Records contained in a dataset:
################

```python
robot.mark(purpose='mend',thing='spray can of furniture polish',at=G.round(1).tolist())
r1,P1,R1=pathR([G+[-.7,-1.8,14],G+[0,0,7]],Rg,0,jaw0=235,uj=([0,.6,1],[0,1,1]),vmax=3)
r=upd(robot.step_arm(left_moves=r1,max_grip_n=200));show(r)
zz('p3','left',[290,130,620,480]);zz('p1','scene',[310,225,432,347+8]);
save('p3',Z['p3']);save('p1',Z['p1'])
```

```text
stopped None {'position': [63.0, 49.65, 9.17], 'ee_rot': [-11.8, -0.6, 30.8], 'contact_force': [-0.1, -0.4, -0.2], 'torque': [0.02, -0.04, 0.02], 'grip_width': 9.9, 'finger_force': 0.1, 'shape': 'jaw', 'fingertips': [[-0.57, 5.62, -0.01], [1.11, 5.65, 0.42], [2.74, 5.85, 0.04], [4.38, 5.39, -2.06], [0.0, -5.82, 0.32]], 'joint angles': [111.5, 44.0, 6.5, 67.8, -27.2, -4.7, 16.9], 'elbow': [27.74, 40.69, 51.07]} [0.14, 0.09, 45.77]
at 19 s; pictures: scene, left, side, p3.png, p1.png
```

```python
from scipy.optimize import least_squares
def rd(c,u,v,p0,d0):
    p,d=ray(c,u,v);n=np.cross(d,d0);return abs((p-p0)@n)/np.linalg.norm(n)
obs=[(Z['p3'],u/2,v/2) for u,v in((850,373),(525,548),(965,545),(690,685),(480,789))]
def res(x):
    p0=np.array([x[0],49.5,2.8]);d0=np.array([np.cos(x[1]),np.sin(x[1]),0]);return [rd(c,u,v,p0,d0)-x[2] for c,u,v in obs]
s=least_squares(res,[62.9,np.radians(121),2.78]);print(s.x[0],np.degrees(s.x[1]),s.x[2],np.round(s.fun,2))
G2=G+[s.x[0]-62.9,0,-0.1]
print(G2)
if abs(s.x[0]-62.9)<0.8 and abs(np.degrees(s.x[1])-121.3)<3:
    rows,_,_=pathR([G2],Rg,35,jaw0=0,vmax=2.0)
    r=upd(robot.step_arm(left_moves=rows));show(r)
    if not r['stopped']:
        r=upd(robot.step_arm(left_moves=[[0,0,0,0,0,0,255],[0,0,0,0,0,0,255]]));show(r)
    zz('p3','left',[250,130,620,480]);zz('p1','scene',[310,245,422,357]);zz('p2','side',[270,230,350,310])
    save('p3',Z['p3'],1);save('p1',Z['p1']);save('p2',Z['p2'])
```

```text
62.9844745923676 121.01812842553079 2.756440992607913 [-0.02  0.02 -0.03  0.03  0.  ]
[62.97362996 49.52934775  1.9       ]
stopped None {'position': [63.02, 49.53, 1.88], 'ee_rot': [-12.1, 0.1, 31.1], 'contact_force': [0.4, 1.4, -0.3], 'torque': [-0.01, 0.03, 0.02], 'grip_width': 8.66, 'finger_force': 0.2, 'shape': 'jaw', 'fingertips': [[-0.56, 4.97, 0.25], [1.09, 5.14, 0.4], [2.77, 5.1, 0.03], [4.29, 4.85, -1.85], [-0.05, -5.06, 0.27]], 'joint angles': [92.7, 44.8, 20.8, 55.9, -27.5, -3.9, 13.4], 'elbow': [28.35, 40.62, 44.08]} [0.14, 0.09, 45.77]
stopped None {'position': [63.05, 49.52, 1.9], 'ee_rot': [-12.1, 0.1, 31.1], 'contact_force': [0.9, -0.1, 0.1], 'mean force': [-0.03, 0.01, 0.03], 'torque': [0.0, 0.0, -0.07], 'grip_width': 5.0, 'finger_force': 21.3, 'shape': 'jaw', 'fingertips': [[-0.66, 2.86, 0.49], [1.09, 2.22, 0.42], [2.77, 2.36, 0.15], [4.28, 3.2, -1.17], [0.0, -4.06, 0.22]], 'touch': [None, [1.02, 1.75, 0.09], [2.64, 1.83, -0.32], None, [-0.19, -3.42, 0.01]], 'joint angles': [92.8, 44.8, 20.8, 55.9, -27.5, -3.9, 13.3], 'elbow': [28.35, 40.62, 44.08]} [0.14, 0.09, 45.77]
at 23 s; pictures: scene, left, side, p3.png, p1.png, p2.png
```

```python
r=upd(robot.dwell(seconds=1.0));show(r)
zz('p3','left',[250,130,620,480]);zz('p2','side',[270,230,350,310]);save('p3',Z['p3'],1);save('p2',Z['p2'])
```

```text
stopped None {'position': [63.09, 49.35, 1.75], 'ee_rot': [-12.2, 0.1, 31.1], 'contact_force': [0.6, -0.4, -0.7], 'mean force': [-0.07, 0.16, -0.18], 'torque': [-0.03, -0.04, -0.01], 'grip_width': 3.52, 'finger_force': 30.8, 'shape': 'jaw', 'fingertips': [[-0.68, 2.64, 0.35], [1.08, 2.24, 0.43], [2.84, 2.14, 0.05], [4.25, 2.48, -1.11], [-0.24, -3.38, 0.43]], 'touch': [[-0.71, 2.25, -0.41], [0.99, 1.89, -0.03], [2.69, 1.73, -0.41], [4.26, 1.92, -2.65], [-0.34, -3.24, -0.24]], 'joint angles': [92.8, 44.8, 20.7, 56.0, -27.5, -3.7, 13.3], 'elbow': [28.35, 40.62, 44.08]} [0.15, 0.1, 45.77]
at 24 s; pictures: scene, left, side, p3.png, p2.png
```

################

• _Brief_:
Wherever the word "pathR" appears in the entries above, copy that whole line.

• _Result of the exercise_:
r1,P1,R1=pathR([G+[-.7,-1.8,14],G+[0,0,7]],Rg,0,jaw0=235,uj=([0,.6,1],[0,1,1]),vmax=3)
    rows,_,_=pathR([G2],Rg,35,jaw0=0,vmax=2.0)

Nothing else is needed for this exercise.